9. Reactor according to claim 1,

wherein the catalyst carrier is formed of a metallic woven fabric and/or of a metallic network and/or of a perforated plate and/or of a sponge-type metallic material.

10. A reactor for converting a medium, the reactor comprising:

alternately arranged layers of a catalyst carrier and an electric insulating material;

a main flow path of the medium, wherein the alternately arranged layers of the catalyst carrier and the electric insulating material are positioned essentially perpendicular to the main flow path of the medium, allowing the medium to flow essentially perpendicularly through the layers of the catalyst carrier and the electric insulating material; and

an electric circuit, the catalyst carrier being a part of the electric circuit, wherein the electric circuit is used to heat the reactor.

11. The reactor according to claim 10,

wherein an electric current flow through the electric circuit is essentially perpendicular to the main flow path of the medium through the catalyst carrier.

12. The reactor according to claim 10,

wherein each of the catalyst carrier and electric insulating material is configured as a strip, an area of the catalyst carrier being covered by a strip of the electric insulating material.

13. The reactor according to claim 12,

wherein the catalyst carrier is wound in the manner of a filter candle around a first pipe piece, and the first pipe piece and the catalyst carrier are enclosed by a second pipe piece having a closed end, the first and second pipe pieces each forming a component of a medium line.

14. The reactor according to claim 13,

wherein the catalyst carrier has sections with different electric resistance along the direction of the electric current flow in the catalyst carrier.

15. The reactor according to claim 13,

wherein the sections has cross-section areas of different sizes to vary electric resistance.

16. The reactor according to claim 11,

wherein an area of the electric insulating material has catalyst material.

17. The reactor according to claim 10,

wherein the catalyst carrier is formed of a metallic woven fabric.
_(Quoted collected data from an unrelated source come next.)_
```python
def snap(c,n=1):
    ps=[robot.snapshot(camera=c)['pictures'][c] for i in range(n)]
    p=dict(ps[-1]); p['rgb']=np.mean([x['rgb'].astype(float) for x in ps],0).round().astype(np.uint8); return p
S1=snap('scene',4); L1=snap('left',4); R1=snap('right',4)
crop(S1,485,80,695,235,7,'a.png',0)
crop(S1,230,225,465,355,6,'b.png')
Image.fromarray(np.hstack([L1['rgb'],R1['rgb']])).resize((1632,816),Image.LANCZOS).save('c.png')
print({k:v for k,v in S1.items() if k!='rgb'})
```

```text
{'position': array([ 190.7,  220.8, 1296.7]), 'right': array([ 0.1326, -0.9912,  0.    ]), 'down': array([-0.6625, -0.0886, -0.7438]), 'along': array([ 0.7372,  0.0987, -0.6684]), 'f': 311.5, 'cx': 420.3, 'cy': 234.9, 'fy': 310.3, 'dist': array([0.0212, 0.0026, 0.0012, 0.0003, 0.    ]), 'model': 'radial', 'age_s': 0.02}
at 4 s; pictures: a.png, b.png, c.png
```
18. The reactor according to claim 10,

wherein the catalyst carrier is formed of a metallic network.

19. The reactor according to claim 10,

wherein the catalyst carrier is formed of a perforated plate.

20. The reactor according to claim 10,

wherein the catalyst carrier is formed of a sponge-type metallic material.

21. A method of making a reactor for converting a medium, the method comprising:

defining a main flow path of the medium;

alternately arranging layers of a catalyst carrier and an electric insulating material and positioning the alternately arranged layers of the catalyst carrier and the electric insulating material essentially perpendicular to the main flow path of the medium, allowing the medium to flow essentially perpendicularly through the layers of the catalyst carrier and the electric insulating material; and

providing an electric circuit and making the catalyst carrier a part of the electric circuit, wherein the electric circuit is used to heat the reactor.

22. The method according to claim 21, further comprising:

arranging an electric current flow through the electric circuit essentially perpendicular to the main flow path of the medium through the catalyst carrier.

23. The method according to claim 21, further comprising:

dividing the catalyst carrier into sections with different electric resistance along the direction of the electric current flow in the catalyst carrier.

24. The method according to claim 23,

25. The method according to claim 24, further comprising:

placing a catalyst material on an area of the electric insulating material.

26. A reactor for converting a medium, the reactor comprising:

a catalyst carrier means;

means for insulating the catalyst carrier means;

a main flow path of the medium, wherein the means for insulating the catalyst carrier means and the catalyst carrier means are positioned essentially perpendicular to the main flow path of the medium, allowing the medium to flow essentially perpendicularly through the means for insulating the catalyst carrier means and the catalyst carrier means; and

an electric heating means, the catalyst carrier means being a part of the electric heating means, wherein the electric heating means is used to heat the reactor.